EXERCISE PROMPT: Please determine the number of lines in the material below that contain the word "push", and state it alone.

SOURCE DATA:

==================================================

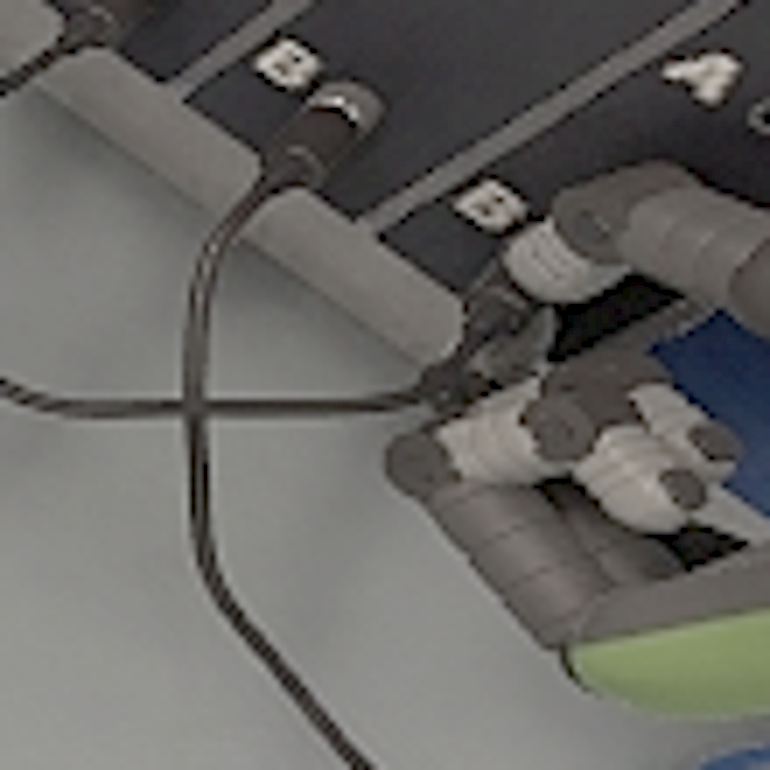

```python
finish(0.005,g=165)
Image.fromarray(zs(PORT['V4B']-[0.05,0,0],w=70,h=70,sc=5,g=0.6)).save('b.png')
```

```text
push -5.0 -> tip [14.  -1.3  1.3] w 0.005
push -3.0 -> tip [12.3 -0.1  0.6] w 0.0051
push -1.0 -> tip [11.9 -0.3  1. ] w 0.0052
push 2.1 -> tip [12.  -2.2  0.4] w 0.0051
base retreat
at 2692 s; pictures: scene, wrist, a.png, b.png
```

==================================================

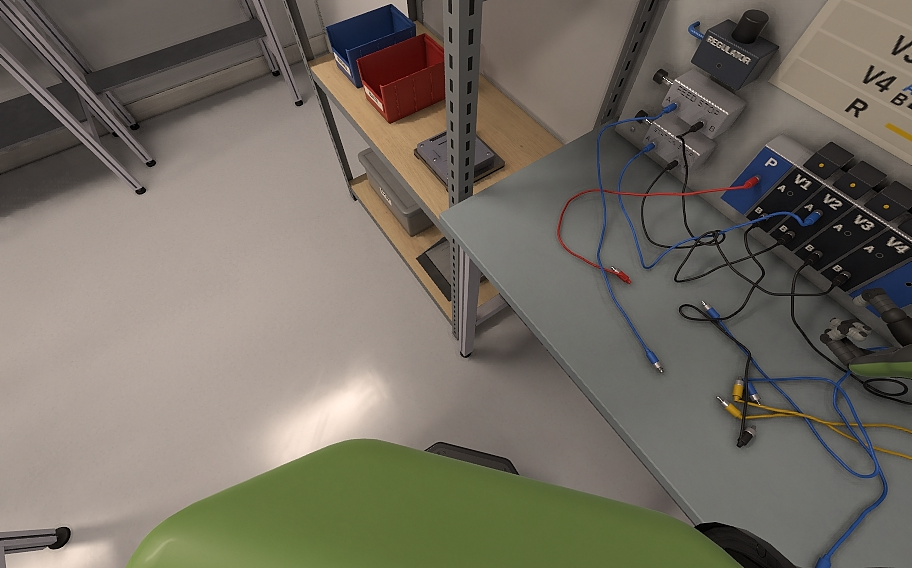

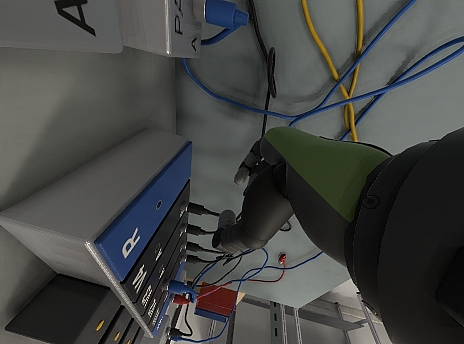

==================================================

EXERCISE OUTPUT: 4